Its mission, to give lay people a dynamic role in spreading the word of God, enjoyed firm support from John Paul II who championed the movement as a means of confronting the secularization of society and reinforcing his conservative doctrine.
But Opus Dei – Latin for “God’s work” – has also been accused of secretive, cult-like practices, brainwashing of members into blind devotion and murky financial dealings.
“There is obviously some concern over whether the next pontiff will be open to something like Opus Dei,” said Anthony Figueiredo, a priest and professor of theology at Seton Hall University near New York who was once based at the Holy See.
“I can be sure in this pre-conclave period, this is one of the areas they are discussing,” he said, referring to the secretive gathering of cardinals that begins Monday.
Opus Dei is what is known as a “personal prelature,” which in practical terms means its leader, Monsignor Javier Echevarria, does not answer to any diocese, only to the pope himself.
It plays a central role in Dan Brown’s runaway bestseller, which has provoked unprecedented protest among Roman Catholic and Protestant conservatives. “The Da Vinci Code” depicts the movement as a mysterious center of political and economic power that tries to hide the historical truth on Jesus and Mary Magdalene – namely, that they married and sired a bloodline. An Opus Dei devotee commits the murder that sets the plot in motion.

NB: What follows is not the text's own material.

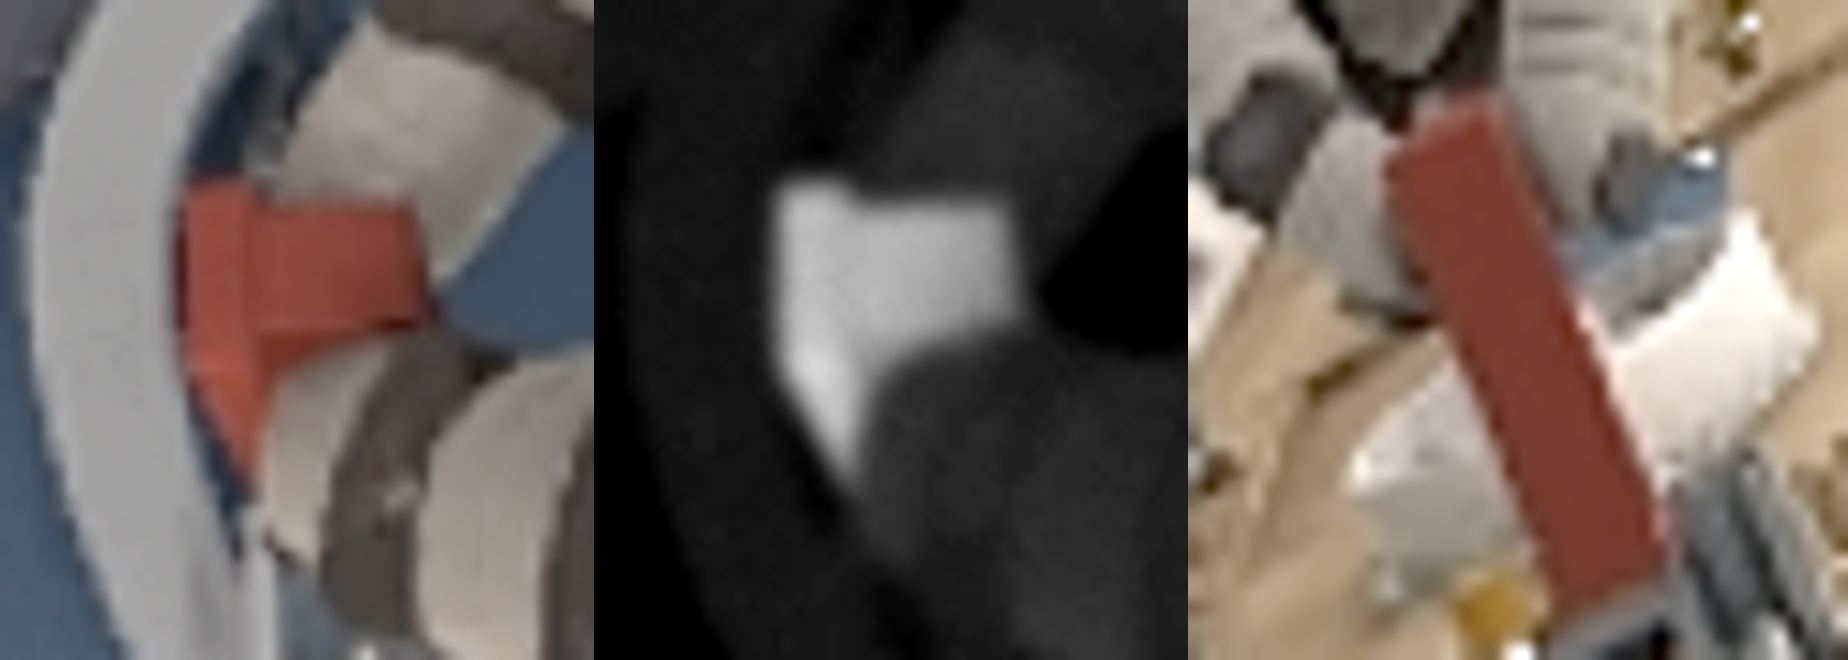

Source: Dismantling The Da Vinci Code By Sandra Miesel, Crisis, Sep. 1, 2003
Theologians in Spain and elsewhere say Opus Dei is well ensconced in Rome and will probably emerge unscathed from the conclave, although this is far from certain.
Figuereido said Opus Dei has “enormous influence” in the Vatican through those cardinals and other sympathetic clergy members who staff Vatican offices. Vatican spokesman Joaquin Navarro-Valls is also a member. But he has no guarantee of being reappointed.
Nor do cardinals who held jobs as heads of Vatican offices. They automatically lose their jobs with the death of the pope, and it is up to the next one to rename them or appoint someone else.
“I can be sure that someone like the prelate of Opus Dei is probably talking to his cardinals now who are from Opus Dei,” Figuereido said. Officials at Opus Dei’s office in Madrid declined to be interviewed for this article.
Juan Maria Laboa, a priest and Catholic church historian in Madrid, said Opus Dei is so well established the new pope might not be able to curb it even if he wanted to. “In the life of the church, when a religious congregation is already very established, popes clearly have their preferences but they have a hard time influencing how it is run,” said Laboa, a professor emeritus at Comillas Pontifical University in Madrid.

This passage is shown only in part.